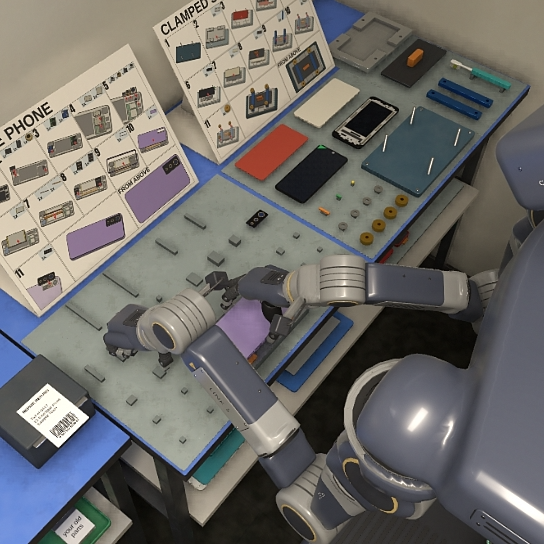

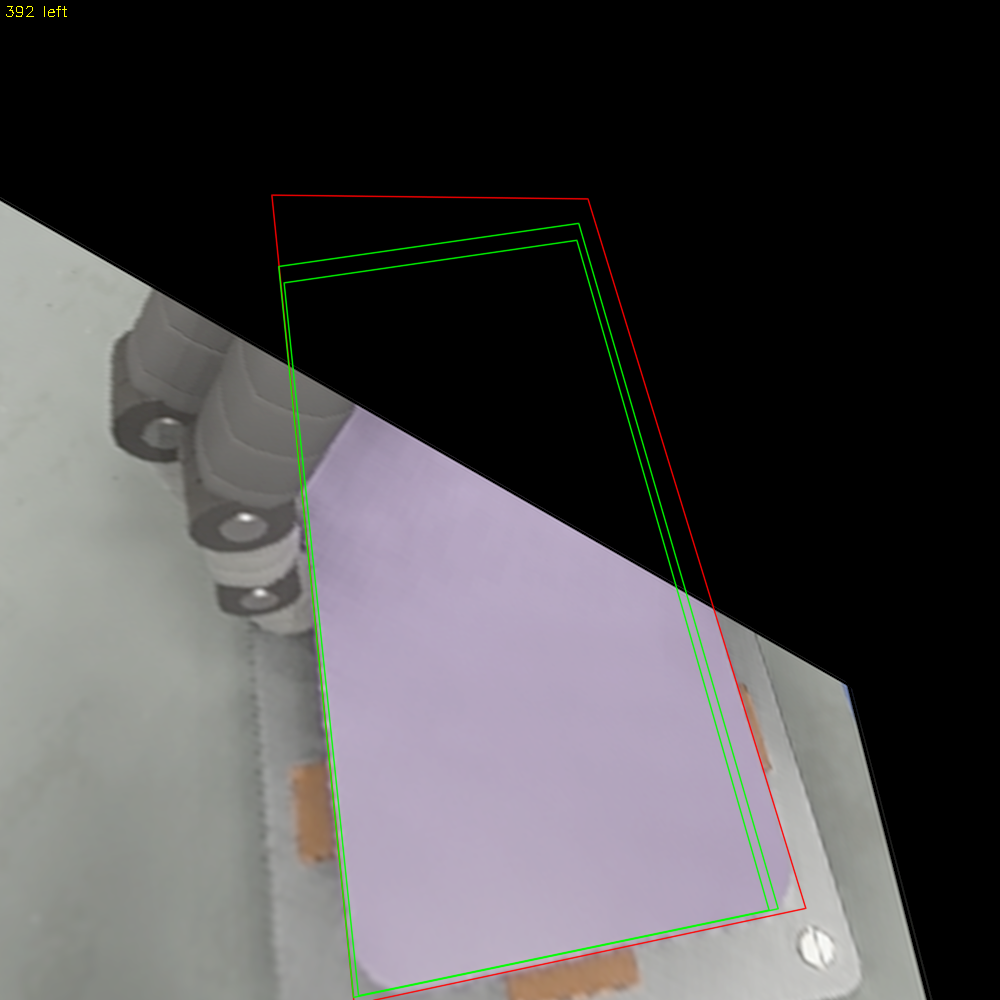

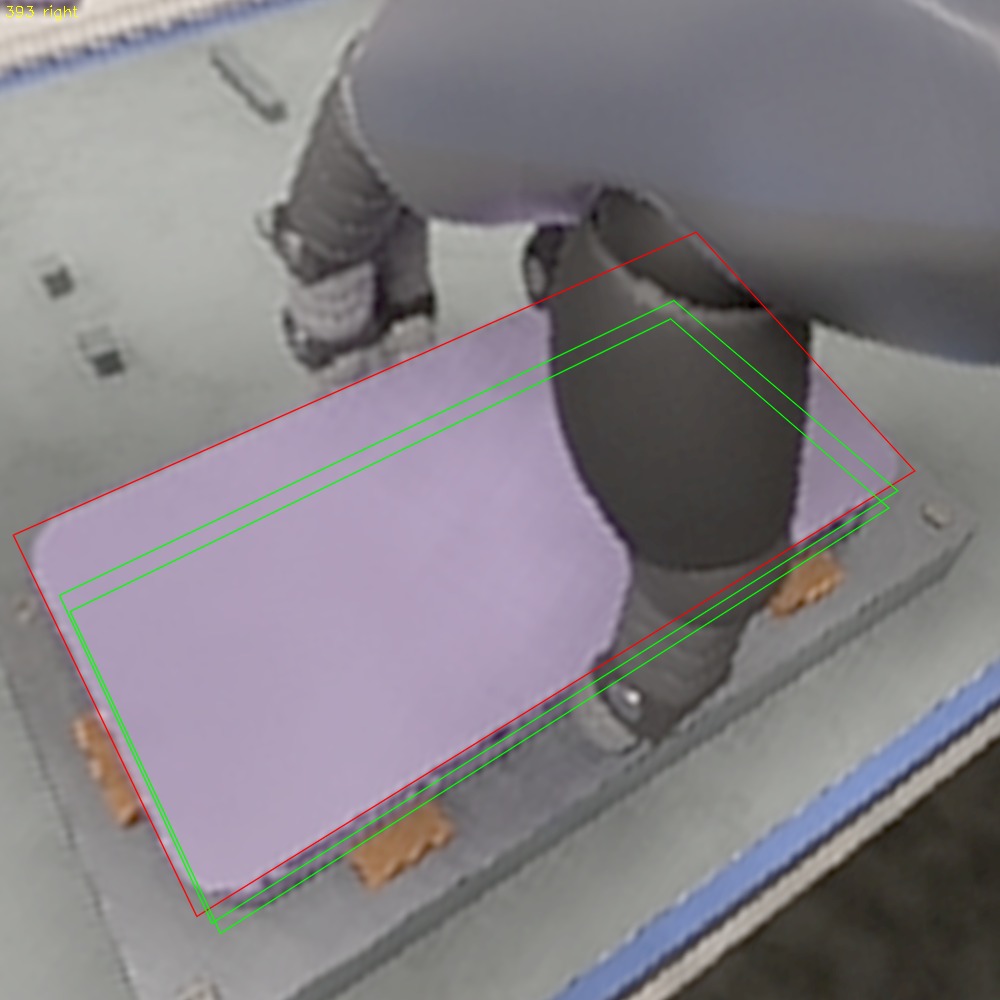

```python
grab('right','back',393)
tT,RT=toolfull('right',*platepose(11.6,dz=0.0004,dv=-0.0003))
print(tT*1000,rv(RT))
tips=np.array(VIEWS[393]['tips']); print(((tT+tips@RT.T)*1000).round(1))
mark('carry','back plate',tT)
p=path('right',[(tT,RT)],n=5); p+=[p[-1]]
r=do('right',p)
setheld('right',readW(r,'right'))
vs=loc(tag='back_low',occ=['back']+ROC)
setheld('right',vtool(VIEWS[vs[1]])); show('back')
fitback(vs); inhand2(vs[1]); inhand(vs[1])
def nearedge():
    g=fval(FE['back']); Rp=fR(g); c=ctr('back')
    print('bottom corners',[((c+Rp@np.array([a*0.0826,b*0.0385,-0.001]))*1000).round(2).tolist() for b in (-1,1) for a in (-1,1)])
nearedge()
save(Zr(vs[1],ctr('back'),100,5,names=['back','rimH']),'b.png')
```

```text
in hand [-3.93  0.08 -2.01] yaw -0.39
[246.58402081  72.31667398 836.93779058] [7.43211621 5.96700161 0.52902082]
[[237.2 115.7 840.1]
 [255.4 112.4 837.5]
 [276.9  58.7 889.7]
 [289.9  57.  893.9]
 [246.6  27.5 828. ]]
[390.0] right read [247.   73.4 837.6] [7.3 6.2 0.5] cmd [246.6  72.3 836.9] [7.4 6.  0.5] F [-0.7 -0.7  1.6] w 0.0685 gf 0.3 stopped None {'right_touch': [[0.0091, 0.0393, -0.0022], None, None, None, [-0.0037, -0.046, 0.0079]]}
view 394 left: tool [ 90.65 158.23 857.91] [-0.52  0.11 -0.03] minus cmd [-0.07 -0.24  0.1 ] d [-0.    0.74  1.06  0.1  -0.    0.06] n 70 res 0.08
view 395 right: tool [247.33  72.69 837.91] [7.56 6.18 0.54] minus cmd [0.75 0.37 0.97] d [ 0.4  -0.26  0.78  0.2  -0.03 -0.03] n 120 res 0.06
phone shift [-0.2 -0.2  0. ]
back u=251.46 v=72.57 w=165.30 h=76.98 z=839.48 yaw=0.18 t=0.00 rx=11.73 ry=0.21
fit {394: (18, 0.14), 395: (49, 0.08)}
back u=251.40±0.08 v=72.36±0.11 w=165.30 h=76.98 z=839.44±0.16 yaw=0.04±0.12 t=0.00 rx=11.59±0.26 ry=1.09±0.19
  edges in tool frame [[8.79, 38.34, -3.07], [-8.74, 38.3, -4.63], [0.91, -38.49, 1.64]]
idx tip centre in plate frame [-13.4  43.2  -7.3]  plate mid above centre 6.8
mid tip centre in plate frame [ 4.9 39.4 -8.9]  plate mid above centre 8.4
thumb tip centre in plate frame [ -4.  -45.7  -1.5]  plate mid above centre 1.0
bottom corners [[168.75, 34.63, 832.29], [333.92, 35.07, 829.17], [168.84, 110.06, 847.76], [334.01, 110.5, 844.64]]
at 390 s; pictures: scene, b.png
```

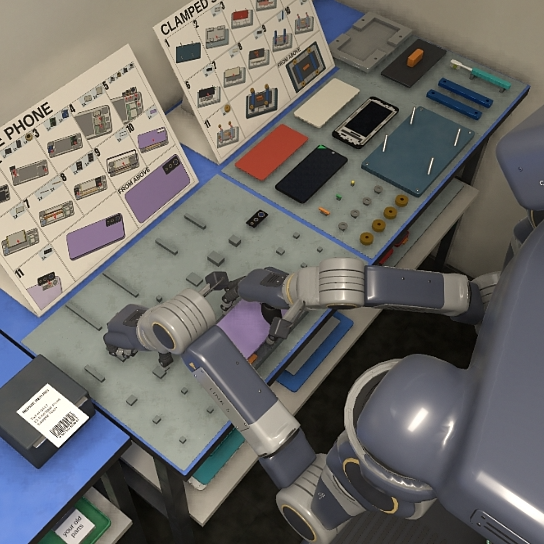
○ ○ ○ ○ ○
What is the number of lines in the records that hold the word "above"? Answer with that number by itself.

3